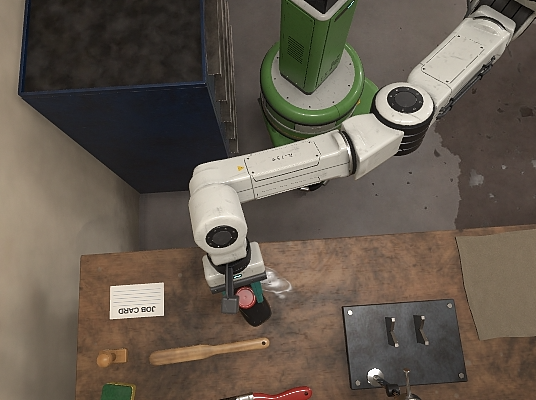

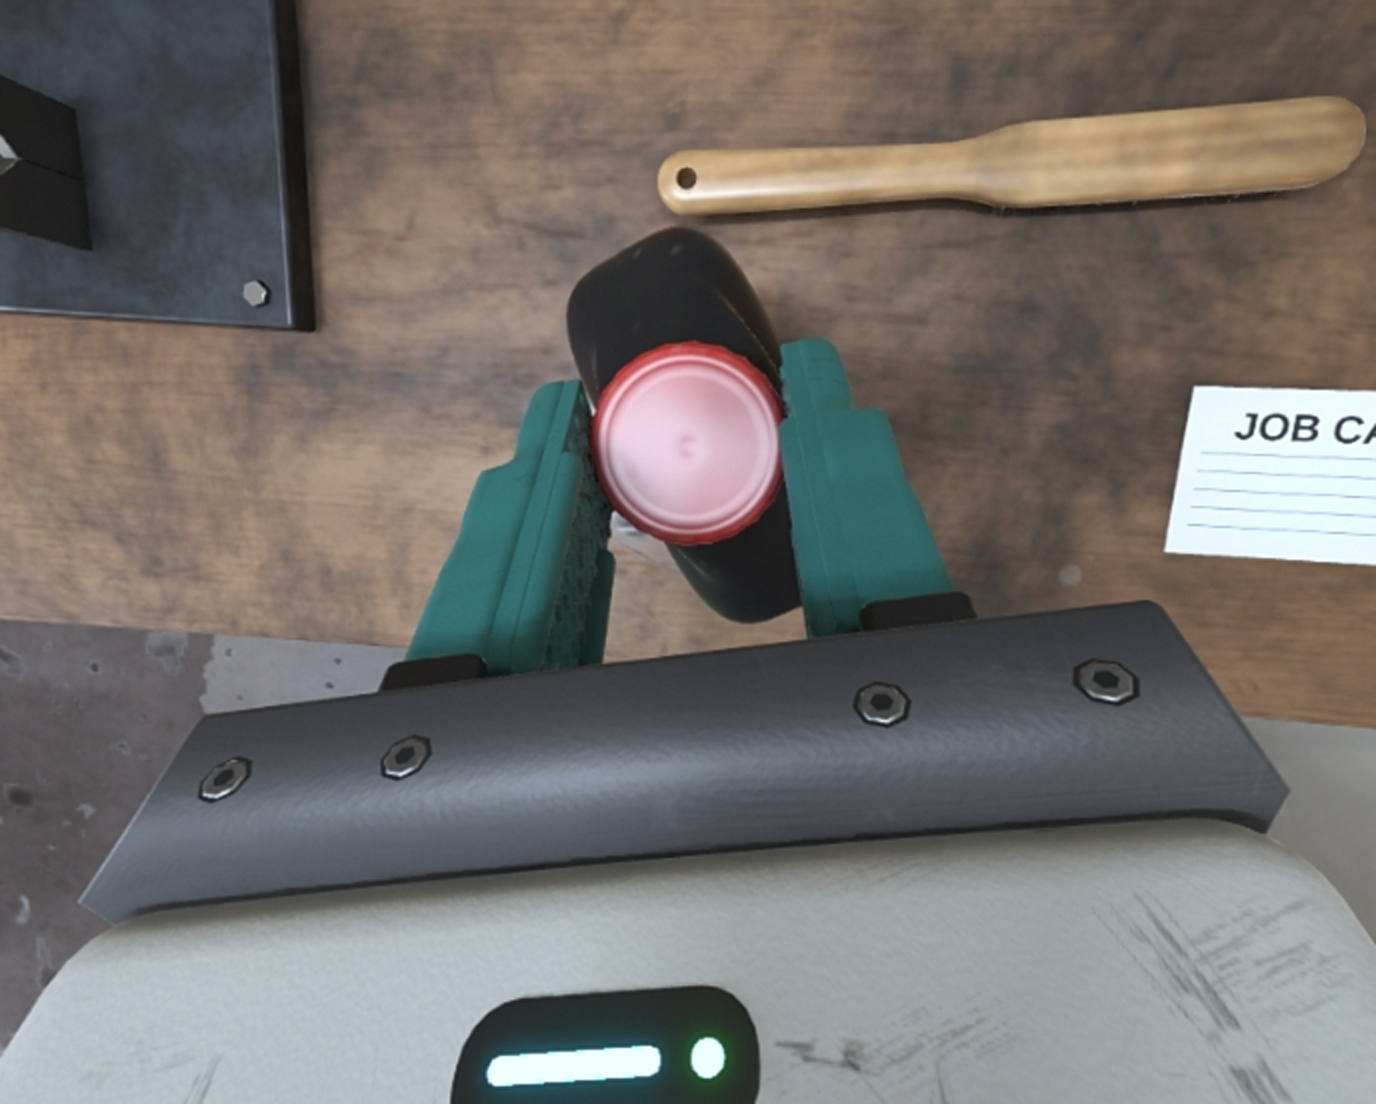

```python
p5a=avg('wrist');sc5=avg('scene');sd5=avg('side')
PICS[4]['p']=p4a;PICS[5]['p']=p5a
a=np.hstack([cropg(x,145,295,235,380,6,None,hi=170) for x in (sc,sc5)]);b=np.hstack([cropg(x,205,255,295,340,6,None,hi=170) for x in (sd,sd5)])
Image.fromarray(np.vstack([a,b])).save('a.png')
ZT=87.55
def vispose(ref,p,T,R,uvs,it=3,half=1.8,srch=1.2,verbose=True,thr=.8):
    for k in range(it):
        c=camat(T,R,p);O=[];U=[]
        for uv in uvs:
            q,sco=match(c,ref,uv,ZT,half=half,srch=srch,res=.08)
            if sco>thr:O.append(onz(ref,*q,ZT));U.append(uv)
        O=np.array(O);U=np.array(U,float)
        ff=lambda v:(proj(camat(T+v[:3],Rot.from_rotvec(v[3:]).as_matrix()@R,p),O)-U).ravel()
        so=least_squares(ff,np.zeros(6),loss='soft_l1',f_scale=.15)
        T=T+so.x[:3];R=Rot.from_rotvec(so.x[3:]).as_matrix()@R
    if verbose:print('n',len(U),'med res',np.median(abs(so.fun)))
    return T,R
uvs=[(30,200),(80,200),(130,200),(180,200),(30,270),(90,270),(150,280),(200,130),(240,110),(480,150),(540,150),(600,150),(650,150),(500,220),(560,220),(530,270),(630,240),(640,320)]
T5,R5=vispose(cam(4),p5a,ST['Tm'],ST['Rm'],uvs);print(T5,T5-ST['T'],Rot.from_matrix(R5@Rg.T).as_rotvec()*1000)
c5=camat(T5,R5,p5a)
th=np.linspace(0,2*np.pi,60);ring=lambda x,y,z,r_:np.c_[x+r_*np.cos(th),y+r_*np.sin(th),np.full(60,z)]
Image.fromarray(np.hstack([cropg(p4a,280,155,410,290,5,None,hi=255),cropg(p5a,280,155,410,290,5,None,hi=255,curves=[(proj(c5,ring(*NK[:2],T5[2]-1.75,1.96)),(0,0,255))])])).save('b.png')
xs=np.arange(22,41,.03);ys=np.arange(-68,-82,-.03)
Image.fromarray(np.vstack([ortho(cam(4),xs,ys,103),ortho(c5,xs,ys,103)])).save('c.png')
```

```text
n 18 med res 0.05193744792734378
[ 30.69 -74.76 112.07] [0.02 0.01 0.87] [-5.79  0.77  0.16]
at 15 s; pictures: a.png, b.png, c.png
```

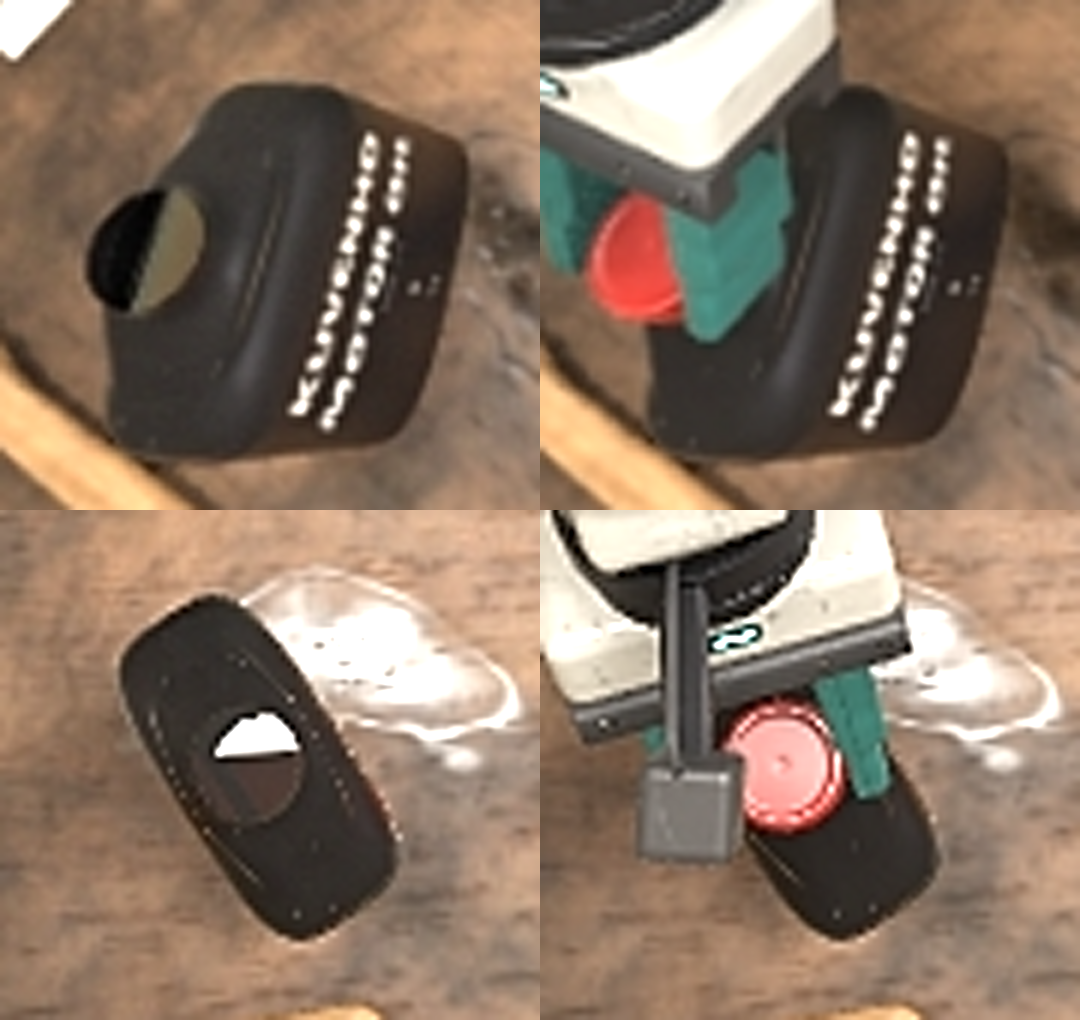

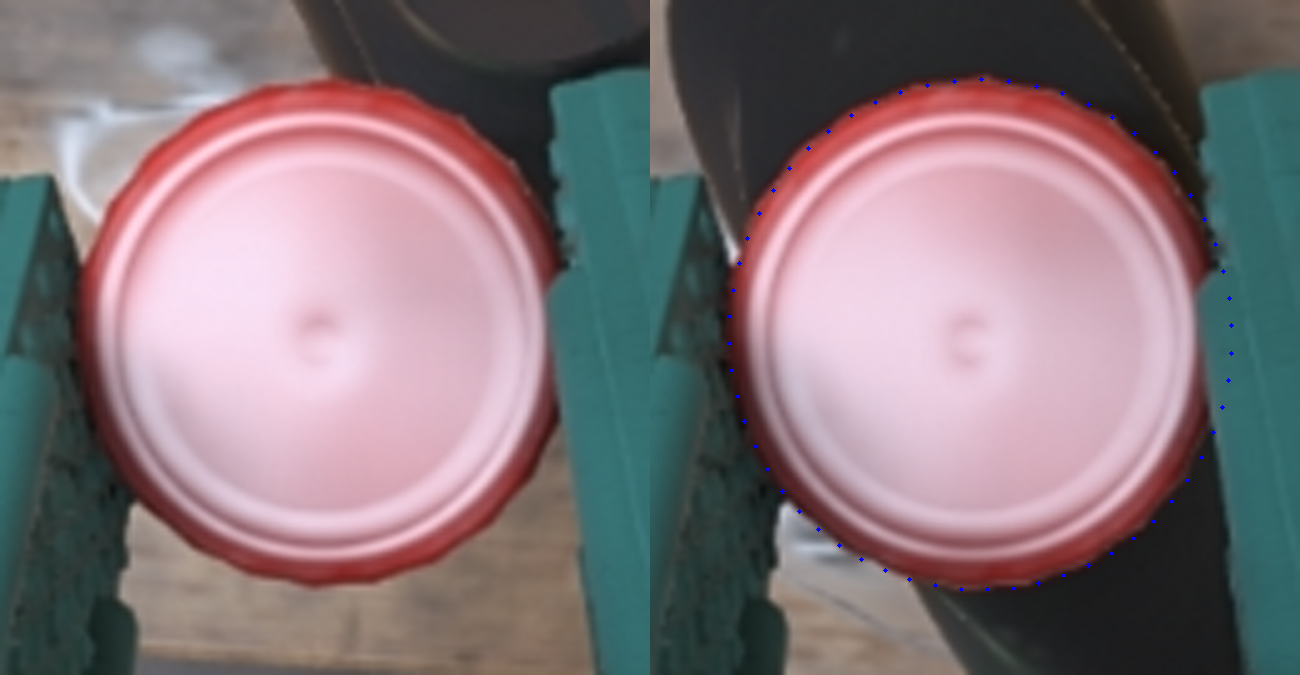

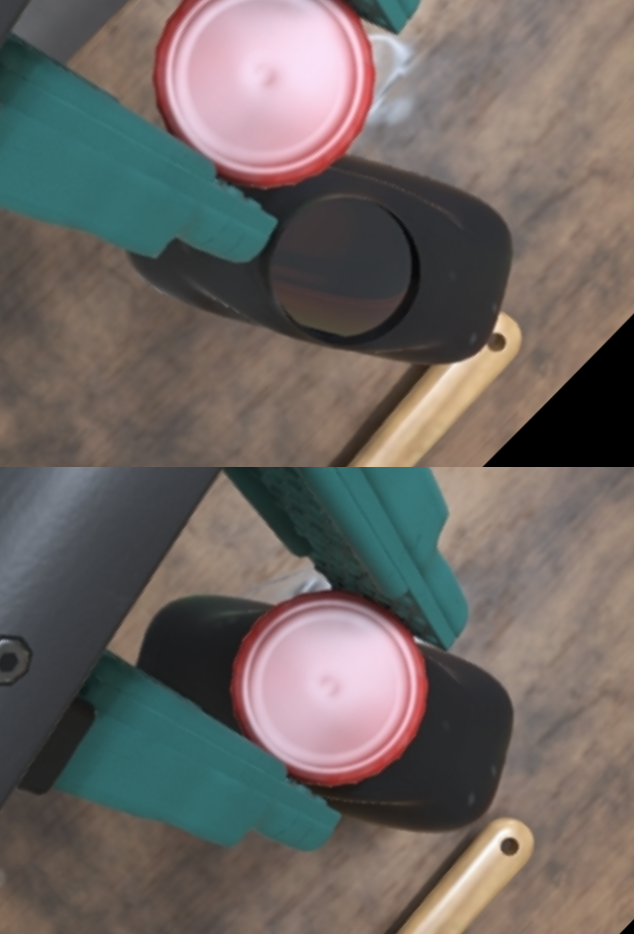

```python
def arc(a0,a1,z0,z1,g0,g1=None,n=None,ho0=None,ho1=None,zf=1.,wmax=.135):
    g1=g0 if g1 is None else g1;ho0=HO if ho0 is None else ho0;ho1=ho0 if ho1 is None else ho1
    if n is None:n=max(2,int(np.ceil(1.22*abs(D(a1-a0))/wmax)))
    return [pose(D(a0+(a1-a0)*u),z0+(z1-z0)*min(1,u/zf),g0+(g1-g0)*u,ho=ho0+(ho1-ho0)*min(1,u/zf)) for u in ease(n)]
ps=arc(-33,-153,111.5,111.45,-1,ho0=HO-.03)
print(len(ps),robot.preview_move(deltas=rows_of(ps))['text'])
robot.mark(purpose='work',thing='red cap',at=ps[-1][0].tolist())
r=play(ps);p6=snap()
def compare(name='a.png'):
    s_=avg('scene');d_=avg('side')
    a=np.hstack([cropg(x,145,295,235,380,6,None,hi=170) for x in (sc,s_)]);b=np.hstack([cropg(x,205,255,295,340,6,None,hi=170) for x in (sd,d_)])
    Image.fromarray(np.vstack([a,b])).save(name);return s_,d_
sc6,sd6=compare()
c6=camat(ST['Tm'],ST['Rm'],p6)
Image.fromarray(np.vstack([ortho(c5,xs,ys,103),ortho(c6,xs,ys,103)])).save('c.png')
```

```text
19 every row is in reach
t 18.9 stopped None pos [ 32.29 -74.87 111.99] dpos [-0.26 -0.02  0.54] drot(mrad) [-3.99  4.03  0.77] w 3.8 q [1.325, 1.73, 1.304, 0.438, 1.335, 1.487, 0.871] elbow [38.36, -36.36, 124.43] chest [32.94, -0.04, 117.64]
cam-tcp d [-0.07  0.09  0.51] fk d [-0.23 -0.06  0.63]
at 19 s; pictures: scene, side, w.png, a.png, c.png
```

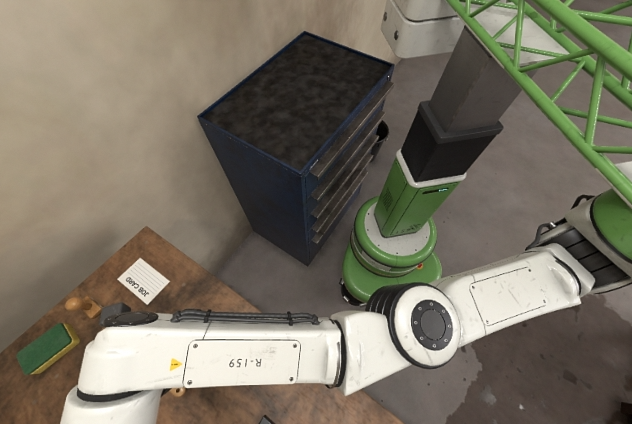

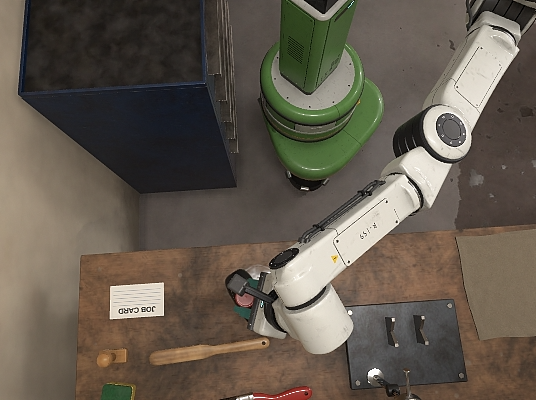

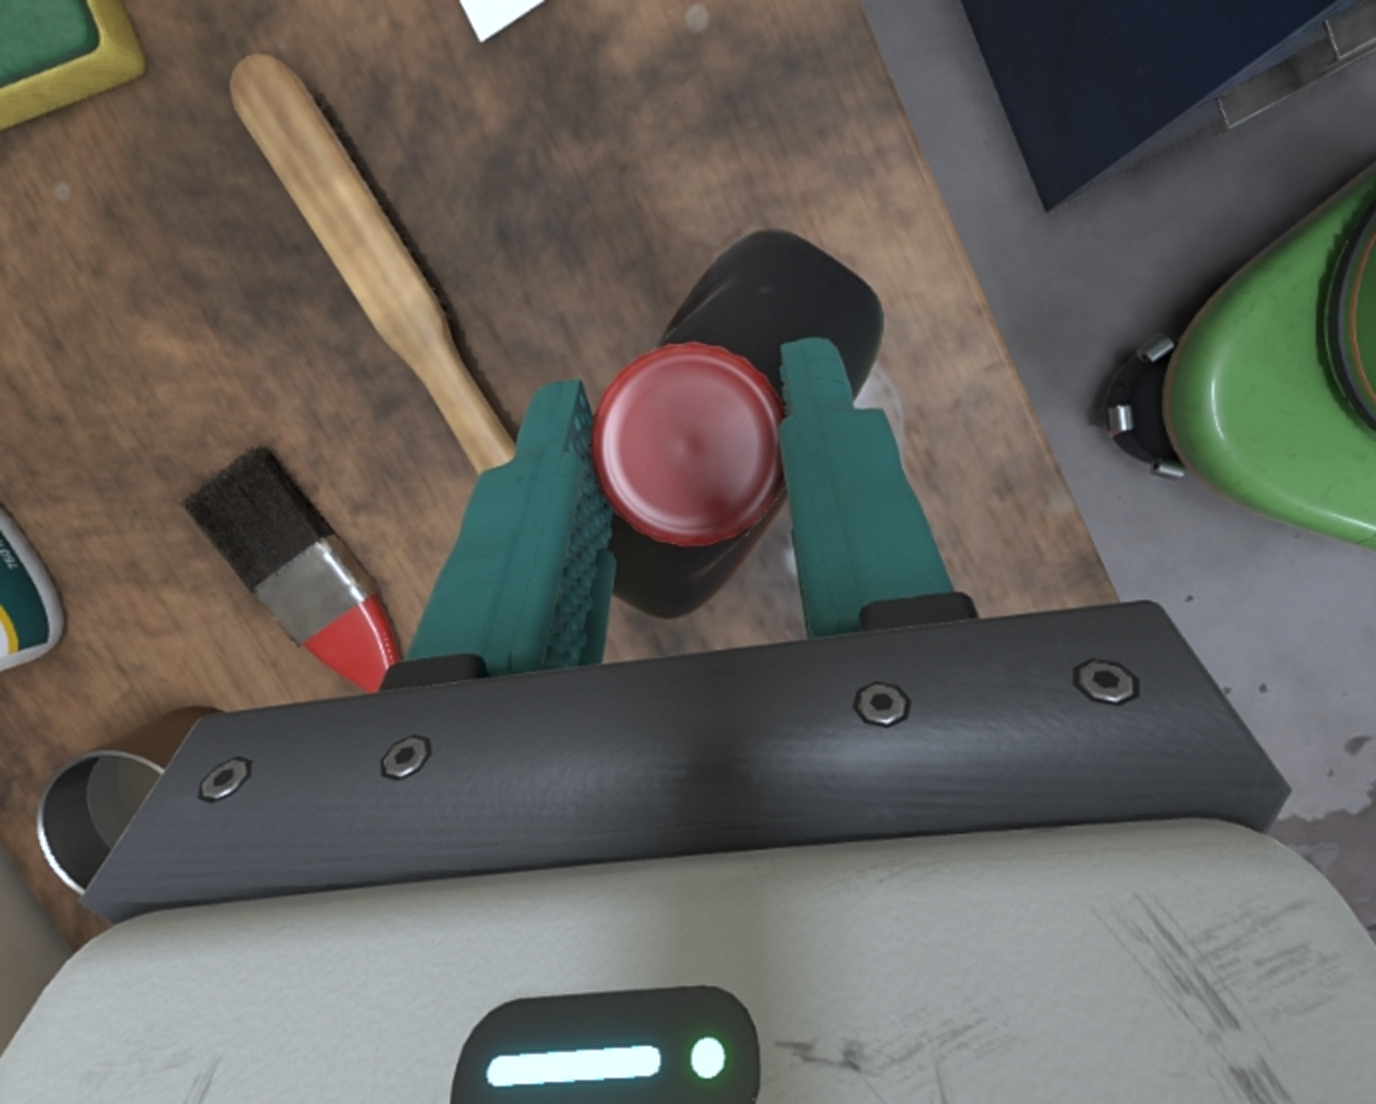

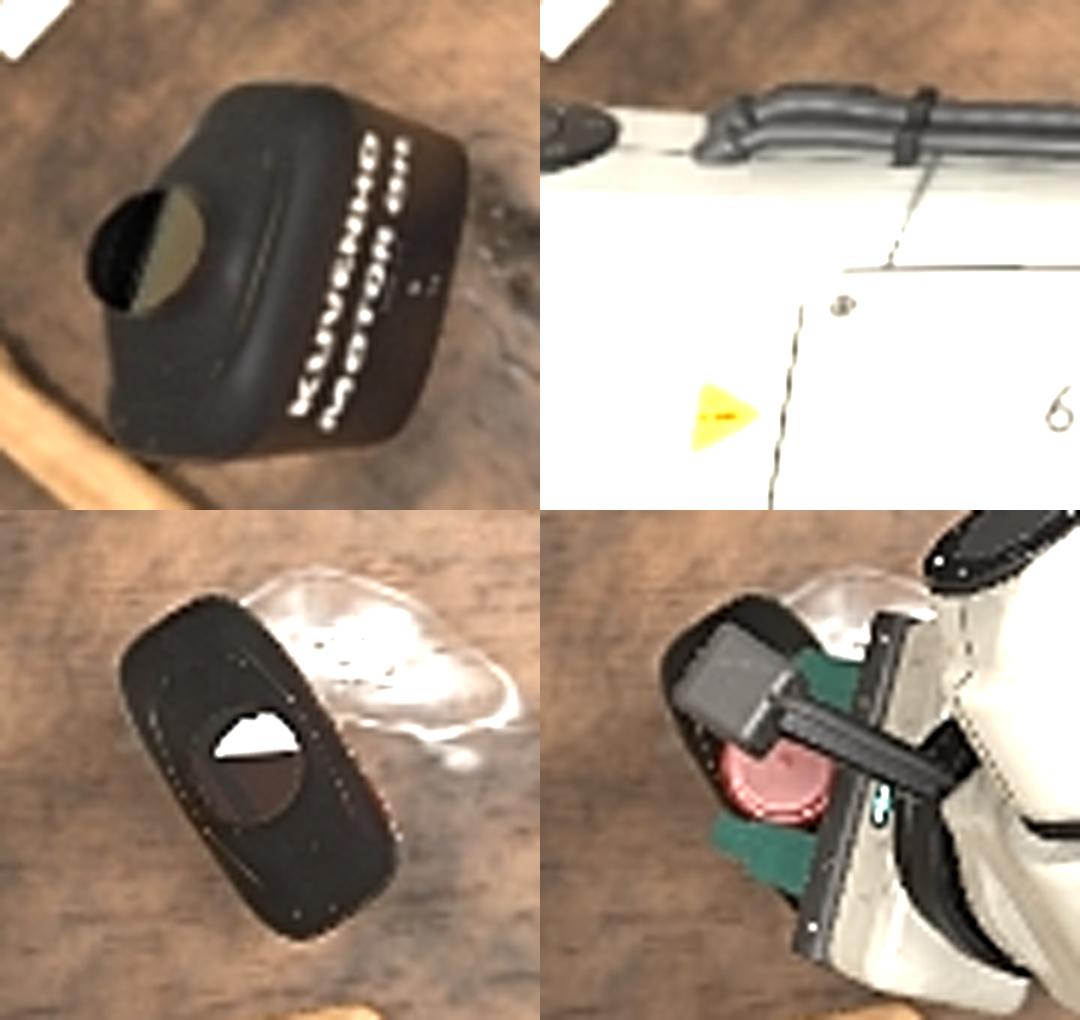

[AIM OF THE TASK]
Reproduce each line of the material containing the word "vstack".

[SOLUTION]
Image.fromarray(np.vstack([a,b])).save('a.png')
Image.fromarray(np.vstack([ortho(cam(4),xs,ys,103),ortho(c5,xs,ys,103)])).save('c.png')
    Image.fromarray(np.vstack([a,b])).save(name);return s_,d_
Image.fromarray(np.vstack([ortho(c5,xs,ys,103),ortho(c6,xs,ys,103)])).save('c.png')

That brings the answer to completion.